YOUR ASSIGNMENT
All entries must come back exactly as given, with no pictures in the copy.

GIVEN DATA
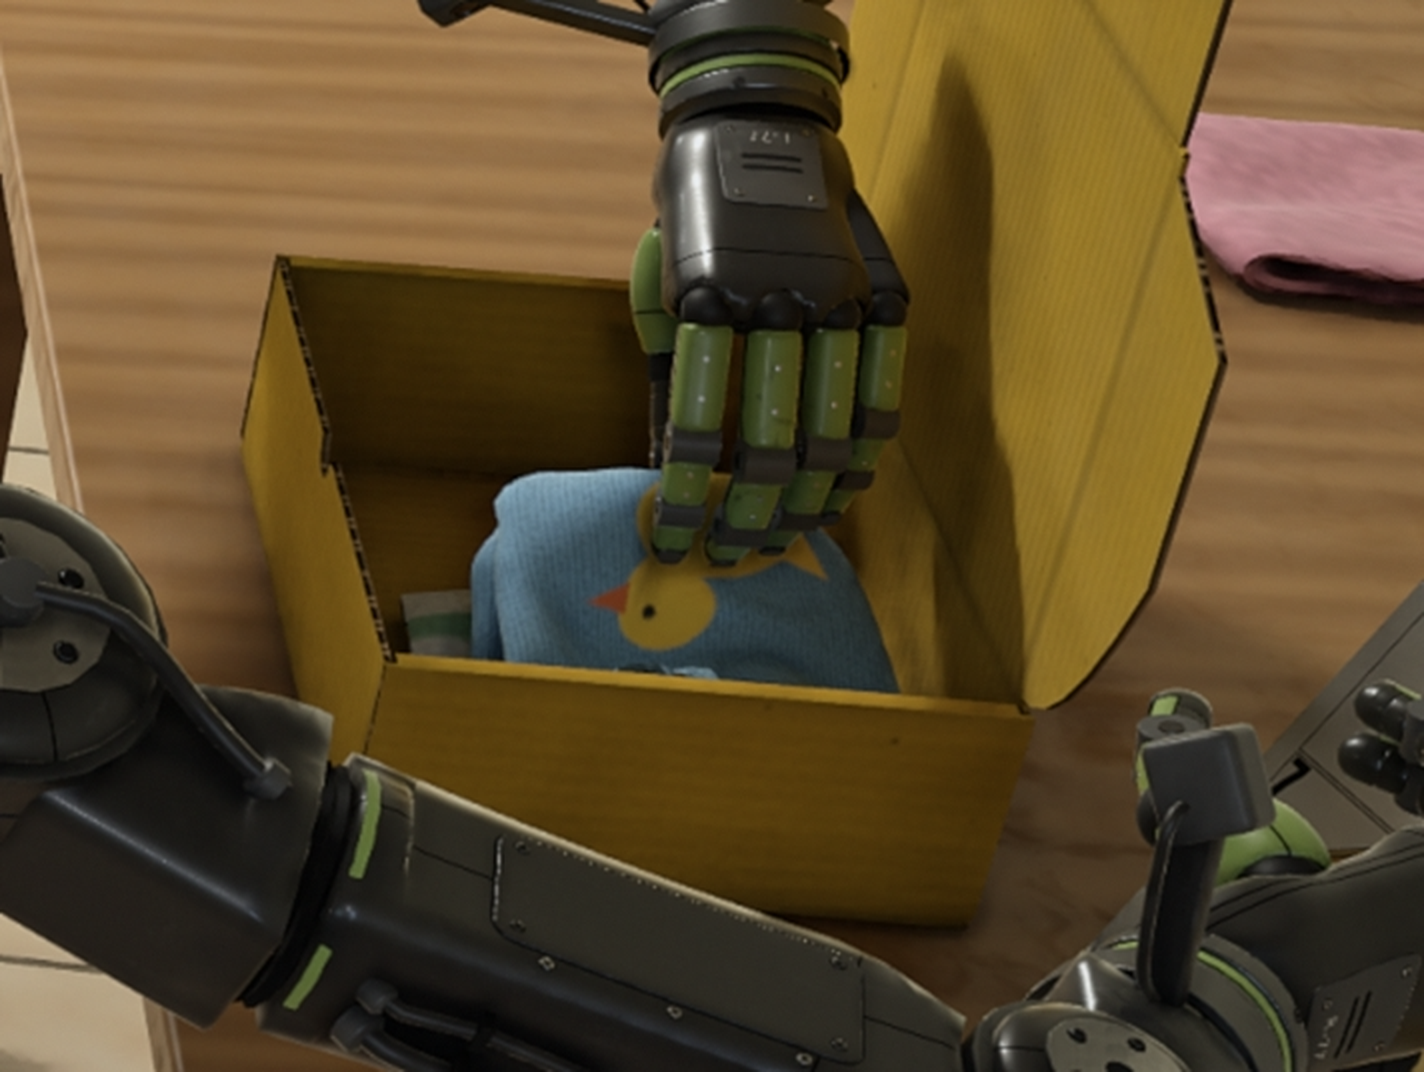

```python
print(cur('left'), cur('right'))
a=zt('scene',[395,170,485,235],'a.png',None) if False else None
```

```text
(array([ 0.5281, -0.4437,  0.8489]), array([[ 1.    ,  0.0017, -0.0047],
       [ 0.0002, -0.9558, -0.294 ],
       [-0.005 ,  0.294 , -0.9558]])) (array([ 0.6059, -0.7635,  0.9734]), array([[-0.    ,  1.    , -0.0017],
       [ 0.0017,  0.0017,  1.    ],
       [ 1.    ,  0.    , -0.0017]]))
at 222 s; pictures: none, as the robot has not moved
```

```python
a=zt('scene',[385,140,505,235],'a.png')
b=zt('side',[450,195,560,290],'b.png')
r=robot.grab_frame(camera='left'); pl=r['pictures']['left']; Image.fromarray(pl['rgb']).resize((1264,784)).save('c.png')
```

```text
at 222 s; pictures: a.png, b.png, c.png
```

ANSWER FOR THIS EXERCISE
```python
print(cur('left'), cur('right'))
a=zt('scene',[395,170,485,235],'a.png',None) if False else None
```

```text
(array([ 0.5281, -0.4437,  0.8489]), array([[ 1.    ,  0.0017, -0.0047],
       [ 0.0002, -0.9558, -0.294 ],
       [-0.005 ,  0.294 , -0.9558]])) (array([ 0.6059, -0.7635,  0.9734]), array([[-0.    ,  1.    , -0.0017],
       [ 0.0017,  0.0017,  1.    ],
       [ 1.    ,  0.    , -0.0017]]))
at 222 s; pictures: none, as the robot has not moved
```

```python
a=zt('scene',[385,140,505,235],'a.png')
b=zt('side',[450,195,560,290],'b.png')
r=robot.grab_frame(camera='left'); pl=r['pictures']['left']; Image.fromarray(pl['rgb']).resize((1264,784)).save('c.png')
```

```text
at 222 s; pictures: a.png, b.png, c.png
```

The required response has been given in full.